My model has a few nice properties which distinguishes it from
the nuclear shell model and allows me to call it "theory"
1. It is exact
2. It does not predict something that is not observable
   (QED predicts virtual particles which are not observable)
3. It is mathematically consistent (QED is not consistent because
   of ultraviolet divergences)

The ultimate answer about which model/theory is right should
be provided by experiment. I predict that Coulomb force
between two charged particles propagates instantly. In principle, this
can be measured. If somebody performs a convincing experiment
showing that this force propagates with the speed of light, then
I'll believe in fields, virtual particles, physical vacuum, etc.

>
> >> [...]
> >> >into account this fact, the you'll see that instantaneous interaction
> >> >between two charged particles does not contradict causality.
> >>
> >> Sure it does. If a force is exerted faster than light, I can use that
> >> force to transmit a message.
> >
> >Yes, we can transmit message faster than light. So what?
>
> Let me restate that, since I used the speed of light to mean the
> null ray in minkowski space and the photon mass is an experimental
> issue, not a relativistic one. You can't send messages between
> points with spacelike intervals.

The taboo on superluminal messages is based on application
of universal linear Lorentz transformation. If you accept that
boost transformations may depend on interaction, then this
argument vanishes and instantaneous Coulomb and magnetic interactions
no longer contradict causality

>
> >How this contradicts causality? My approach predicts that
> >(if dynamical character of boosts
> >is taken into account) the effect does not precedes the cause in
> >all reference frames. So, faster-than-light propagation of interaction
> >does not contradict causality.
>
> Then light doesn't propagate at `c' in your model. Two points which have
> a spacelike separation, can't be time ordered - by definition.

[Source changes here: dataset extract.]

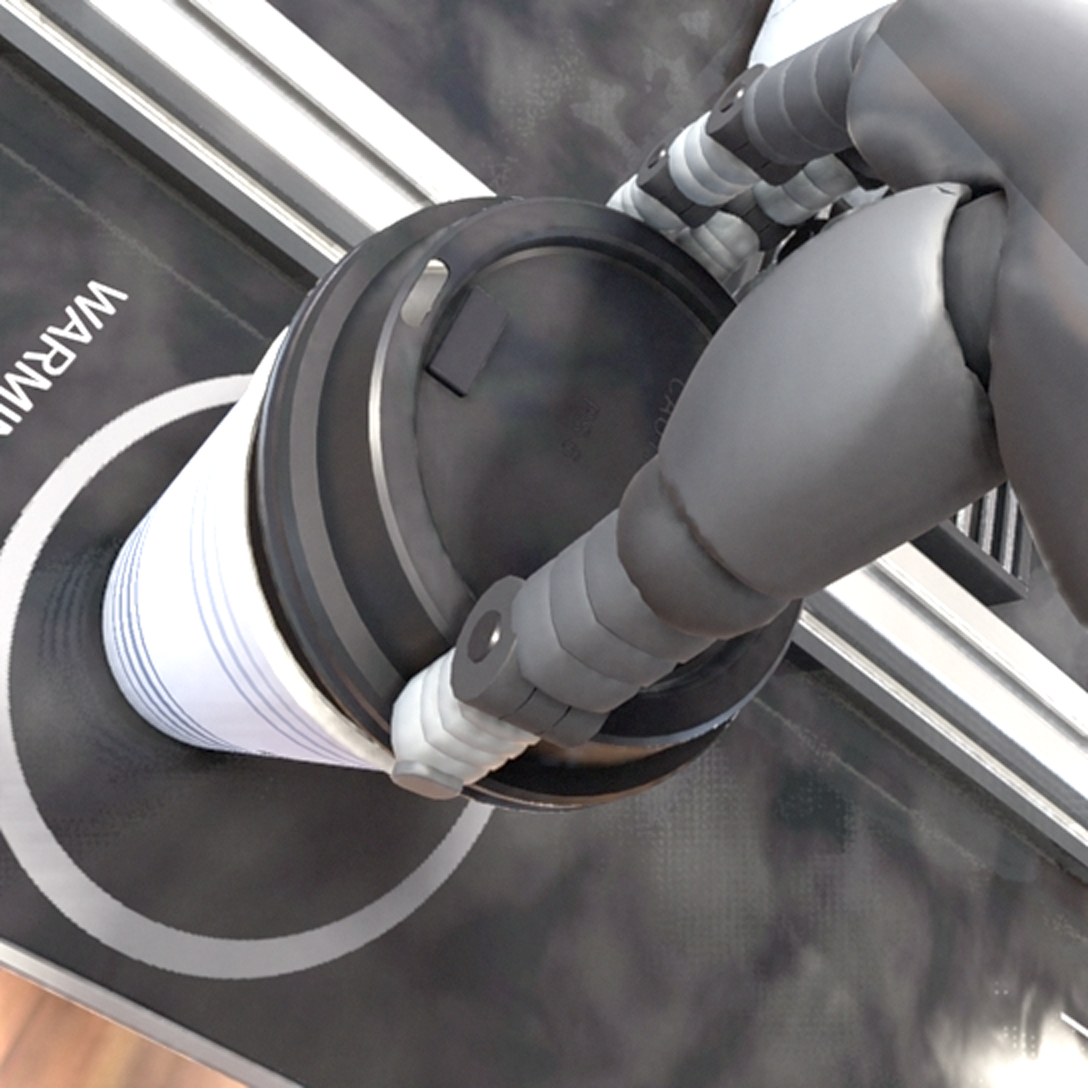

If you can
> propagate a signal on a spacelike interval, not only is that acausal by
> definition, but you could use that to violate the uncertainty relations
> since position and momentum commutes on a spacelike interval and you
> would be in conflict with the epr experiments.
>
> I think you would encounter less opposition if simply presented
> what you had without trying to say that it's relativistically correct.
> It's not relativistically correct. In special relativity, spacetime
> is a flat manifold and the lorentz transforms are linear transforms
> and interactions do not affect the manifold/change the transformations.
> E&M can't do that anyway. The interaction is based upon U(1), not
> an orthogonal transform. Personally, I think you've mistaken gauge
> freedom for a physical effect.

My approach does not agree with special relativity in which boost
transformations are postulated to be universal and exactly equal to
linear Lorentz formulas for all systems independent on their
composition and interactions. Nevertheless, my approach is
relativistically invariant: transformations between the points of
view of different observers are described by a unitary representation
of the Poincare group in the Hilbert space. This is what I call
relativistic invariance: the laws of physics are the same in
all inertial frames of reference.

Einstein's assumption about universality of boost transformations and
underlying 4D space-time is just an approximation in my opinion. When
special relativity
promotes this approximation to the rank of law it meets a paradox:
"no-interaction" theorem by Currie-Jordan-Sudarshan. World lines
of interacting paerticles cannot transform according to Lorentz
formulas.

>
> >> [...]
> >
> >Are you saying that virtual particles can be observed?
>
> I'm saying that to the extent that you can consider an effect as
> being due to any term or group of terms in any equation, virtual
> particles are no less ``real'' than anything else.
>
> >Take two charged spheres and place them next to each other.
> >According to the current wisdom, there should be a plenty of
> >virtual particles flying around, but no measuring device can
> >register them. Why? Because virtual particles exist only on paper.
>
> Look up brueckner scattering. One of the six diagrams is,
>
> ~ ~
> ~ ~
> ~------~
> | |
> | |
> ~------~
> ~ ~
> ~ ~
>
> The ``box'' represents creation of two virtual e+/e- pairs. The four
> external lines are photons, two propagating and two virtual. The
> virtual photons are supplied by a static magnetic field. The other
> two lines are the ingoing and outgoing photons scattered from the
> static field.
>
> Nowhere does the scattered photon interact directly with a charge
> and since photons are not charged, photons cannot interact directly
> with each other.

You forgot to include in your diagram real electrons which are moving
in the wire creating this "static magnetic field". The interaction is
between the real photon and real electrons in the wire. All the internal
lines in Feynman diagrams do not correspond to anything observable.
The theory can be reformulated, so that these internal lines disappear.

>
> In addition, what I am saying regarding virtual particles, is that
> relegating them to ``mere'' mathematical terms is inconsistent with
> the fact that one treats lots of mathematical terms as being real
> based upon essentially the same criteria: calculating explicit effects
> which depend upon those terms. Finally, let me sum all of that up
> with a comment made by by t'hooft and veltmann. I'll paraphrase
> as best I can recall, which was, ``we subscribe to the growing
> belief that there is more truth in the diagrams than the underlying
> formalism.''
>
  I think such belief persisted because so far there was no alternative
theory which would explain all experiments as well as QED. Now there is
such alternative theory. It has certain advantages (see above).
It predicts some new effects, which are not so difficult to measure.
I am going to use all my power (very limited, indeed) to convince
experimentalists to perform such experiments. Then we'll see.

Eugene.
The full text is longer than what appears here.